I am not patting myself on my back about it, but I supported the local mom & pop stationary store when I had my own firm (from attic startup to 40 employee success – except when they closed their doors one year before I sold my business).
So the issue is your choice also. Stay at a Marriott or stay at a little better service (more unique) hotel.
Europe has many examples how that works. But, America is better – only dumber!
Was it Ikea who closed a plant in Sweden to move it to the U.S. to take advantage of the low wage no benefits workers so profits would increase (not to be more competitive)? Welcome to third world America.
Lots of people thought they heard Mitt promise to create 12 million jobs. What he actually said was he would create
12 Brazilian jobs. He will buy a hotel there. He regrets the error.
The USA is a nation that is programmed to prefer quantity over quality.
To get more well-paying job creation rather than the current low wage ones under Obama (and potential low-wage ones under Romney), one of the candidates would need to propose a serious change in trade and outsourcing policy.
And neither party has any intention of doing that. The Republicans have pointed out with (sick) justification that even though Obama attacks Romney as an outsourcer to frame him in voters’ minds, he doesn’t actually propose to seriously crack down on US offshoring policy, or alter free trade policiies. And when you don’t have a manufacturing base, it pushes everyone else’s wages down too.
Infrastructure is a perfectly valid goal, but it’s not something you can build an economic strategy around over the long term. Even if you took a serious run at it, sooner or later, the roads will be paved, the tracks will be built and the bridges will be fixed. Then what? The fundamentals of the economy aren’t strong… and they’re not even weak. The fundamentals of the economy are in China.
Reforming NAFTA was another of those campaign promises that Obama failed to address, except by pushing for more FTAs.
I think you’re right on the money with this line of thought. Economists are trapped in a paradigm that sees overseas production as helpful to our economy, because of lower cost products. What they don’t see is that the loss of manufacturing jobs kills the wages of low and semi-skilled workers, who make up the vast majority of consumers (boy, do I hate that term).
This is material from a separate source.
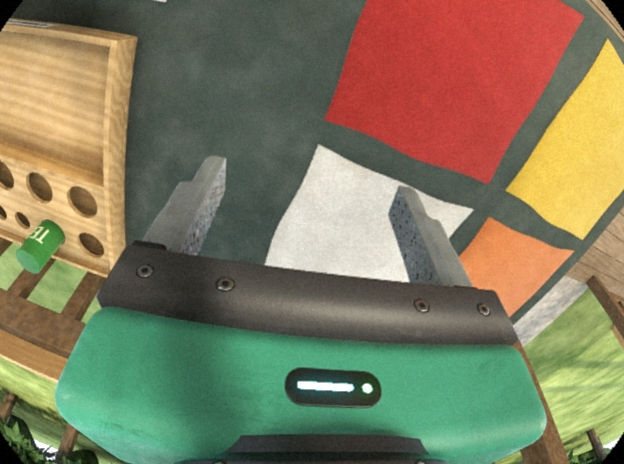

Now you be right ’bout that. I know it doesn’t appear so, but, I’ve been around. Was a travel agent for 28 years. Been everywhere but Africa and Antarctica. No OTHER countries have an “ALL YOU CAN EAT BUFFET” but US!!
You got that right. I almost forgot THAT unfulfilled promise. Now he’s pushing for AFWTA, “All the Fucking World Trade Agreement”.
“I am firmly in the camp of cyclical unemployment”
I disagree completely. Our employment problems do not seem cyclical in nature. Rather, they seem to be policy based.
Which policies? The worst would be: WTO/GATT/Free Trade, FSA and financial deregulation.
Looking back in history, we have adopted the trade policies of the Confederacy. It’s designed to devalue humanity.
Why talk about education when we don’t even employ all of our educated citizens? Ditch the Confederate economic and trde policies…. then we can talk about education.